Поддерживая наши войска в ходе Кассеринской операции мы не раз вылетали для ударов по наземным целям. Помню, как в одном из вылетов мои бомбы легли рядом с колонной грузовиков, один из которых взорвался. Нас тряхнуло так, что я едва удержал машину, так что самолет едва не зацепил винтами за землю. Когда мы вернулись, при осмотре обнаружилось, что вся хвостовая часть нашего “Мессершмитта" буквально изрешечена осколками. Если бы в бомбоотсеке были подвешены SC250, мы бы просто разбились. Поэтому бомбы более крупного калибра использовались довольно редко…»

17 февраля при непосредственном участии экипажей из состава III/ZG1, совершивших к Кассеринскому проходу свыше сотни боевых вылетов, были взломаны позиции американцев у этого пункта, и немецкие бронетанковые клешни сомкнулись.
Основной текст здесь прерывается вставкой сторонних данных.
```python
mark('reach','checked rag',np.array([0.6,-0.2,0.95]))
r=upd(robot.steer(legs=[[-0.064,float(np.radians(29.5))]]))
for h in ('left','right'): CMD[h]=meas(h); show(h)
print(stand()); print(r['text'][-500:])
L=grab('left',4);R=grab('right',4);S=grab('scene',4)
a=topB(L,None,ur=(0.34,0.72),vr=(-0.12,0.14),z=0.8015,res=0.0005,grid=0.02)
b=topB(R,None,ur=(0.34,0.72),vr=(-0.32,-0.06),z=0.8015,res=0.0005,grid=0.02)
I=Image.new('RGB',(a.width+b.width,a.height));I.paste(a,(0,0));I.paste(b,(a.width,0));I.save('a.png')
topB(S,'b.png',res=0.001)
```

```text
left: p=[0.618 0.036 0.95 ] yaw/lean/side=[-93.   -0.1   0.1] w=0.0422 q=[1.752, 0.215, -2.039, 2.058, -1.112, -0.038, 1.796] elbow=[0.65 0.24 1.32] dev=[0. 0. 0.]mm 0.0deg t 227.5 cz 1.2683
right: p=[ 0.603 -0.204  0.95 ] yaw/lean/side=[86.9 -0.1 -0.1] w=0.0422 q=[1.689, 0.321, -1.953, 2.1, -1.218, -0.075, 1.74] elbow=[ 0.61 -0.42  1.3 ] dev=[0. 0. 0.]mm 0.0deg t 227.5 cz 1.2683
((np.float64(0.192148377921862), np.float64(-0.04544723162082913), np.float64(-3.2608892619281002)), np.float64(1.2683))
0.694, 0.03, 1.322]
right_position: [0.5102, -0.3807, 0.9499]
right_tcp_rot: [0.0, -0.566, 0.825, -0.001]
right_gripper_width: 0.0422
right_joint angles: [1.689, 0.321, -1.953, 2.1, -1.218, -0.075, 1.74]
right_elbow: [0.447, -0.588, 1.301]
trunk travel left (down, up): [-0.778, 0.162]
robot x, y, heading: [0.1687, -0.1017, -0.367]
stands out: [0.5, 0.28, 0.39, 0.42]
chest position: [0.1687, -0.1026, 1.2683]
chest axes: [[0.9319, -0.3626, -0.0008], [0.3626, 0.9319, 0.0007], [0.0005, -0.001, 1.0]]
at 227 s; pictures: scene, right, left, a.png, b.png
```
Создалась реальная угроза расчленения фронта союзников в Тунисе, прорыва группировки противника к морю и оттеснения части англо-американских сил к побережью, что привело бы к ситуации, напоминавшей события под Дюнкерком в мае 1940 г.

Союзная авиация по прежнему была почти бессильна, к тому же часть аэродромов находившихся в полосе немецких ударов пришлось спешно эвакуировать, уничтожая с огромным трудом доставленные запасы горючего и боеприпасов. В результате, как позже писал в своей книге «Тяжелое испытание» очевидец тех событий полковник Чарлз МакДональд «несмотря на отвратительную погоду, Люфтваффе господствовали в небе… За весь день только один раз появились американские истребители, и то очень скоро исчезли. Это был типичный пример отсутствия взаимодействия между войсками, сражавшимися на земле и теми, кто воевал в воздухе… Тактическая задача – поддержка своих наземных войск – не вызывала особого энтузиазма…»

Несмотря на царившую у союзников неразбериху, усиление интенсивности боевых действий неизбежно вызвало увеличение потерь, но они по-прежнему были очень низкими и не шли ни в какое сравнение с уроном, который несли части оснащенные Bf110, и, особенно, Ju87. Так, 21 февраля III/ZG1 потеряла самолет пилотируемый унтер-офицером Освальдом Вавровицем. Заходящий на посадку «Мессершмитг» был атакован на малой высоте над Сицилией 15 Р-38 из состава 97-й эскадрильи 82-й истребительной группы. Вместе с горящим «мессером» на склоны сицилийских гор рухнула «молния» лейтенанта Джека Уошборна. который погиб, разделив судьбу Освальда Вавровица, Сбившему американский истребитель стрелку посчастливилось уцелеть. Еще один Ме210 (сер.№210036, код 2N+GS) группа потеряла на следующий день. Отправленный на доразведку цели в районе Тебессы самолет атаковали четыре «Лайтнинга», и в завязавшемся бою он был сбит, а его экипаж в составе оберлейтенанта Гейнца Редлиха и фельдфебеля Фридриха Гамбургера погиб.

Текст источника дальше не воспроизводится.